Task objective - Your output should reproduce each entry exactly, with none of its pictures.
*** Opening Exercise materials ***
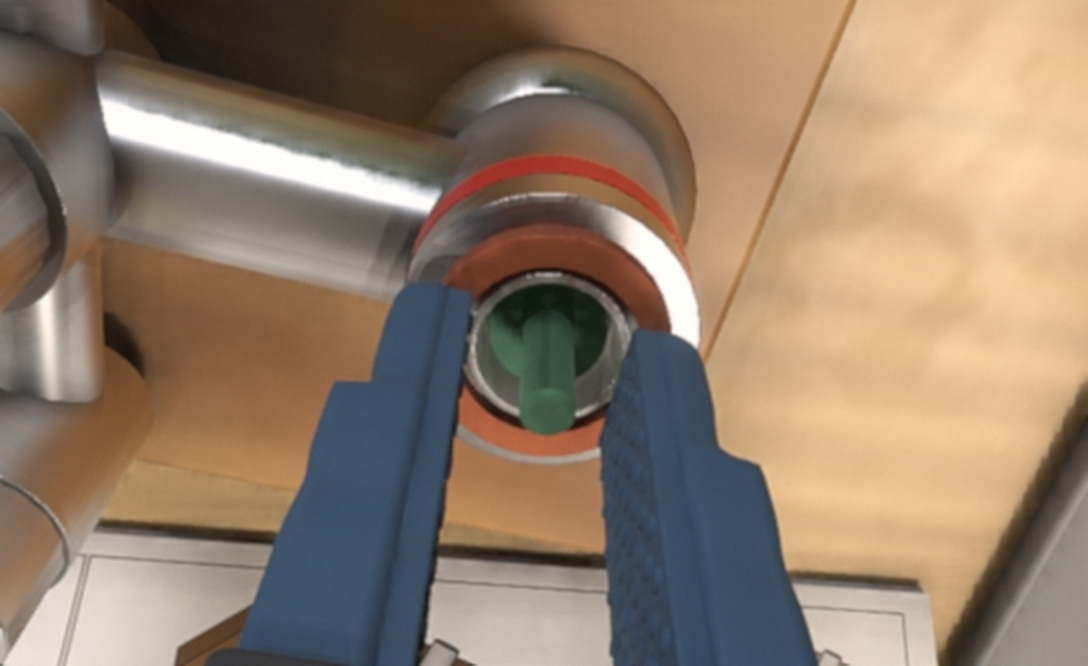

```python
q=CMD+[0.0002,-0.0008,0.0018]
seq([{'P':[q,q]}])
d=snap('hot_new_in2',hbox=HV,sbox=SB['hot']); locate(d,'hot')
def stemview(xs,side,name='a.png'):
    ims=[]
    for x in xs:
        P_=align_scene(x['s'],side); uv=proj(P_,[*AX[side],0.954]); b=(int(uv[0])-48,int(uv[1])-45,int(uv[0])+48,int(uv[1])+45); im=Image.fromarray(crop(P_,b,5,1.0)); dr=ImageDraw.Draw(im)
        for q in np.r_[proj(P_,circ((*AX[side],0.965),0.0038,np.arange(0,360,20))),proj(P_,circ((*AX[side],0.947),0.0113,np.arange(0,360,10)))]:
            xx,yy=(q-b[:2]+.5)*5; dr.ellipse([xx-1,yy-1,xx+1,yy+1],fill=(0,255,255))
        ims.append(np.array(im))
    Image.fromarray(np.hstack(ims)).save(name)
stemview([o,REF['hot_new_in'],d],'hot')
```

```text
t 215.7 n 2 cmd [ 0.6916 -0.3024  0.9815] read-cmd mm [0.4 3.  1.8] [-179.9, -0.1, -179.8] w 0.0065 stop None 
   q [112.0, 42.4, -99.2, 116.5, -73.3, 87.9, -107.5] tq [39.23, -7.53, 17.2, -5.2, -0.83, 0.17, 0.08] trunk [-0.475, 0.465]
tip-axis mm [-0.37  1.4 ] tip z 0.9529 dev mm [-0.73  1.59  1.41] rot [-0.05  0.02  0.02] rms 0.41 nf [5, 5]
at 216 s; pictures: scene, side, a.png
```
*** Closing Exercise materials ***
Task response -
```python
q=CMD+[0.0002,-0.0008,0.0018]
seq([{'P':[q,q]}])
d=snap('hot_new_in2',hbox=HV,sbox=SB['hot']); locate(d,'hot')
def stemview(xs,side,name='a.png'):
    ims=[]
    for x in xs:
        P_=align_scene(x['s'],side); uv=proj(P_,[*AX[side],0.954]); b=(int(uv[0])-48,int(uv[1])-45,int(uv[0])+48,int(uv[1])+45); im=Image.fromarray(crop(P_,b,5,1.0)); dr=ImageDraw.Draw(im)
        for q in np.r_[proj(P_,circ((*AX[side],0.965),0.0038,np.arange(0,360,20))),proj(P_,circ((*AX[side],0.947),0.0113,np.arange(0,360,10)))]:
            xx,yy=(q-b[:2]+.5)*5; dr.ellipse([xx-1,yy-1,xx+1,yy+1],fill=(0,255,255))
        ims.append(np.array(im))
    Image.fromarray(np.hstack(ims)).save(name)
stemview([o,REF['hot_new_in'],d],'hot')
```

```text
t 215.7 n 2 cmd [ 0.6916 -0.3024  0.9815] read-cmd mm [0.4 3.  1.8] [-179.9, -0.1, -179.8] w 0.0065 stop None 
   q [112.0, 42.4, -99.2, 116.5, -73.3, 87.9, -107.5] tq [39.23, -7.53, 17.2, -5.2, -0.83, 0.17, 0.08] trunk [-0.475, 0.465]
tip-axis mm [-0.37  1.4 ] tip z 0.9529 dev mm [-0.73  1.59  1.41] rot [-0.05  0.02  0.02] rms 0.41 nf [5, 5]
at 216 s; pictures: scene, side, a.png
```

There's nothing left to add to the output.